Вот на свою мать Славка очень похож. Даже клычок из-под верхней губы, когда она говорила, выглядывал— такой же остренький и косенький. Совсем седая. Наверно, добрая. Словоохотливая.
Но что мне теперь до этого?
— Лечим, лечим,— продолжала женщина.— Сын ничего для него не жалеет. Теперь вот на юг надумал. Грязи какие-то, что ли…
Пришли папа с Тоней. Завязался общий разговор о детях, об их болезнях, шалостях и капризах. А Антанас все ходил и ходил. Только уже не три, а два шага всего удавалось ему сделать без отдыха. И все чаще сдвигались светлые бровки, а губа все время была прикушена.

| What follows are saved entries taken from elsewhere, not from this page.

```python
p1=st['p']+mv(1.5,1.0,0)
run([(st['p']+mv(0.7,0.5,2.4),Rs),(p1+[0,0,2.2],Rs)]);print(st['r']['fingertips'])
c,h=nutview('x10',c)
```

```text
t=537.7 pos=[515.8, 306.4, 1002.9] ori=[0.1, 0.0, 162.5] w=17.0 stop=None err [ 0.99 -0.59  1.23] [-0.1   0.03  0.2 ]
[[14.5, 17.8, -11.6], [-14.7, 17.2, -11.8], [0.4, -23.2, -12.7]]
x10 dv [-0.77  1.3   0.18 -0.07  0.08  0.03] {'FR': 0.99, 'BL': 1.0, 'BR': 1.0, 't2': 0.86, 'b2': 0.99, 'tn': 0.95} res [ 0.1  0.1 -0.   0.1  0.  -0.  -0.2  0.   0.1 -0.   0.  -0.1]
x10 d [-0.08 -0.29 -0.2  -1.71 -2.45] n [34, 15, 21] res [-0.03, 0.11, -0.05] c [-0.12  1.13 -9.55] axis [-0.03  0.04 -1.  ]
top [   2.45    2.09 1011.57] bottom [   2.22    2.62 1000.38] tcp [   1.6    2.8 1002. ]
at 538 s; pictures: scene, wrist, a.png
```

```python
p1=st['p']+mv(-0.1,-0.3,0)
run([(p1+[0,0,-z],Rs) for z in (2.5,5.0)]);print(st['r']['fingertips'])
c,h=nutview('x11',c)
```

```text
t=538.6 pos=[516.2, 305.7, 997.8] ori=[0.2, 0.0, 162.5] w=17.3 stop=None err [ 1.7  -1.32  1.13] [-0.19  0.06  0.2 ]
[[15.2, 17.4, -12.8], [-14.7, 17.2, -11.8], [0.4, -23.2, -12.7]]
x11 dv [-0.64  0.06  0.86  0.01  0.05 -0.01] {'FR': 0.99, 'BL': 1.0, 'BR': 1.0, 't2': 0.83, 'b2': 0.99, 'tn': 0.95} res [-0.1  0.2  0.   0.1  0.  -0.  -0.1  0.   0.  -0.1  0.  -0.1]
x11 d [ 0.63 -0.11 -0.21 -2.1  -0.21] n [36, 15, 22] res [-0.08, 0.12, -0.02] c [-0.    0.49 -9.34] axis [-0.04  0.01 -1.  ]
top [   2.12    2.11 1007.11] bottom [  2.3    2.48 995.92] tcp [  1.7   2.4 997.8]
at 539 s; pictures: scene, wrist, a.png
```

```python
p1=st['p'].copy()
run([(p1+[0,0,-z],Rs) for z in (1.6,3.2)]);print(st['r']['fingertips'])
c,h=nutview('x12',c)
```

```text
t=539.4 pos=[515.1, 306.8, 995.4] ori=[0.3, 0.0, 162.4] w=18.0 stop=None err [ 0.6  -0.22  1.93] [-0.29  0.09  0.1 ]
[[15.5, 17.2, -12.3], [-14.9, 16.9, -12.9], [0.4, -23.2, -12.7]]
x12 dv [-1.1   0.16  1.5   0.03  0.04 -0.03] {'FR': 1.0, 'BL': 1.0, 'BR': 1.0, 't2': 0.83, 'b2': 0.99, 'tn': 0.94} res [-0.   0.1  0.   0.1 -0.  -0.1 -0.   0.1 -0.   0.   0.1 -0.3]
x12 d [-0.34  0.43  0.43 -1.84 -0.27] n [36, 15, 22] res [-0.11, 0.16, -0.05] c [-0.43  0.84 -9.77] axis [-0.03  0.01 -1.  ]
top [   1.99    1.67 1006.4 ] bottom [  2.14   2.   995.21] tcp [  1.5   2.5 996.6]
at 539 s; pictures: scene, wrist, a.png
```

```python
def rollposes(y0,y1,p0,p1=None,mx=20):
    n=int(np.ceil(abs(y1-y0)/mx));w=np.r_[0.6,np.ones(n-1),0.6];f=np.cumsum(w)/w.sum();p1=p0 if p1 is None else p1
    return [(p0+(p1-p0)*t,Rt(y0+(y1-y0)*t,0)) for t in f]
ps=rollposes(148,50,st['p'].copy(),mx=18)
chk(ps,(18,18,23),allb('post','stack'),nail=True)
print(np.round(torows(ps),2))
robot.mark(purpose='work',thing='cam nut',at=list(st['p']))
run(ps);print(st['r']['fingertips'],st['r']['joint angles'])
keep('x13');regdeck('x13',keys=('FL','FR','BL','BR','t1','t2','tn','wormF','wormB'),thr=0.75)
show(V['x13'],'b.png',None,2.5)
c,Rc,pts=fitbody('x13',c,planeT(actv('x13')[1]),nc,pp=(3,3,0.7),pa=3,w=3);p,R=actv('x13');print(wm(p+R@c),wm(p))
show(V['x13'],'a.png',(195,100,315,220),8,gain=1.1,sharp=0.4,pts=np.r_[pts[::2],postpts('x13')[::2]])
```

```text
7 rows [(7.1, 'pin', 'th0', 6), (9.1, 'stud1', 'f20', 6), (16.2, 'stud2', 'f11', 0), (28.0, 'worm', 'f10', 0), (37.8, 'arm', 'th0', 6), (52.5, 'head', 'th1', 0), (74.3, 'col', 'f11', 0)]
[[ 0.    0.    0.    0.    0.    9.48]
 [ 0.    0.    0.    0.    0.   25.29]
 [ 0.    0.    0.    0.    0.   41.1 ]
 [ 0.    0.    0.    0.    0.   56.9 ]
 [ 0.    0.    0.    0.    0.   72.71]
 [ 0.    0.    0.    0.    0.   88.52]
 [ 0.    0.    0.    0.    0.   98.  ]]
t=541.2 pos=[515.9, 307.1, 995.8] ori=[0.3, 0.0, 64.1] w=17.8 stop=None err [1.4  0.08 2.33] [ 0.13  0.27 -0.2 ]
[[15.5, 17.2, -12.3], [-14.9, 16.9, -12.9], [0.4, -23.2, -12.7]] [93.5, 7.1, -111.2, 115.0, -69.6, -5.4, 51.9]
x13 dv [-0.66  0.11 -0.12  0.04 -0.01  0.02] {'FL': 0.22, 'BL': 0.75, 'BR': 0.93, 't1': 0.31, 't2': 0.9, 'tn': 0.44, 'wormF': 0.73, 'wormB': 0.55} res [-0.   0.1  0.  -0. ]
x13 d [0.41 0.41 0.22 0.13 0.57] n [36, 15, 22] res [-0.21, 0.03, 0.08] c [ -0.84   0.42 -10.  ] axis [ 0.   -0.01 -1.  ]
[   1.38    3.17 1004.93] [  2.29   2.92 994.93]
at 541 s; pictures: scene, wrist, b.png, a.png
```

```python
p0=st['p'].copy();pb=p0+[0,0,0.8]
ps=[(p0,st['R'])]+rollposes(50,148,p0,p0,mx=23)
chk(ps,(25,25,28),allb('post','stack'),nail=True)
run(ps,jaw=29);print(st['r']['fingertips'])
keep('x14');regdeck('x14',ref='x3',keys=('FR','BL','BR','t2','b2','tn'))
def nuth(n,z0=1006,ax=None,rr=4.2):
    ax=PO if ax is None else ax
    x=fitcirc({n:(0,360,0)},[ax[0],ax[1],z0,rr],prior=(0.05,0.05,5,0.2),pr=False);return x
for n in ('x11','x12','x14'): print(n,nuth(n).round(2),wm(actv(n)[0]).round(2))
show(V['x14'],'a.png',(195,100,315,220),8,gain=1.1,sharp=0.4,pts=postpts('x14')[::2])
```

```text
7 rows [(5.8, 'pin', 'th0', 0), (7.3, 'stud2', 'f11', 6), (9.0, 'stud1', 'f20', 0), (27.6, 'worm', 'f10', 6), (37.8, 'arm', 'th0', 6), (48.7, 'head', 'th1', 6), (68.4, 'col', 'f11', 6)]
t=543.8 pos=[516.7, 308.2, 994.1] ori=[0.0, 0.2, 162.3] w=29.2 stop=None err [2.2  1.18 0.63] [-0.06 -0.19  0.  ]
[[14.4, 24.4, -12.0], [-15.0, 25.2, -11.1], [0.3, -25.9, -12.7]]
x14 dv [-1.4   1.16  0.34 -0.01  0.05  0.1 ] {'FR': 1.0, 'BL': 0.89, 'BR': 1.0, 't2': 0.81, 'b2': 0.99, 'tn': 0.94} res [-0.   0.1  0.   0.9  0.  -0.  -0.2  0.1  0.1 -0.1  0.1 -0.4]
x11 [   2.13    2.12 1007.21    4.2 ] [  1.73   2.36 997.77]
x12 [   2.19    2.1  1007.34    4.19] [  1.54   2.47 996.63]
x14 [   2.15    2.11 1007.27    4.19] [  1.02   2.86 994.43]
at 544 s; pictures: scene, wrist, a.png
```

Мне хотелось подойти к Антанасу и помочь ему ходить. Просунуть руки ему под мышки, сцепить их на груди и водить, водить.
«Вот это-то и надо было сделать тогда, в тот солнечный, праздничный день,— с горечью подумала я.— Почему, почему я тогда не спустилась вместе со Славкой?»
Тогда мне было просто очень жалко Антанаса. Теперь я вдруг поняла Славку. Будь это мой сын, я бы тоже брала на вечера «халтурку», чтоб отправить его на юг лечиться. Я бы никогда не потеряла веры в то, что он поправится. Станет такой же, как Вова из скверика возле общежития. Сколько в Антанасе упорства! Ходит и ходит, цепляясь за скамейку. Как хочется ему стать таким, как все!
Братик проснулся, расплакался. Мы ушли домой. Я подошла к окну и все смотрела на Антанаса. А он все ходил, ходил.
— В меланхолии что-то дочка,— сказал папа.
— А вот мы ей сейчас поправим настроение.— Тоня сзади подошла ко мне, предупредила: — Не оборачивайся,— и надела что-то мне на голову. Что-то мягкое, пушистое.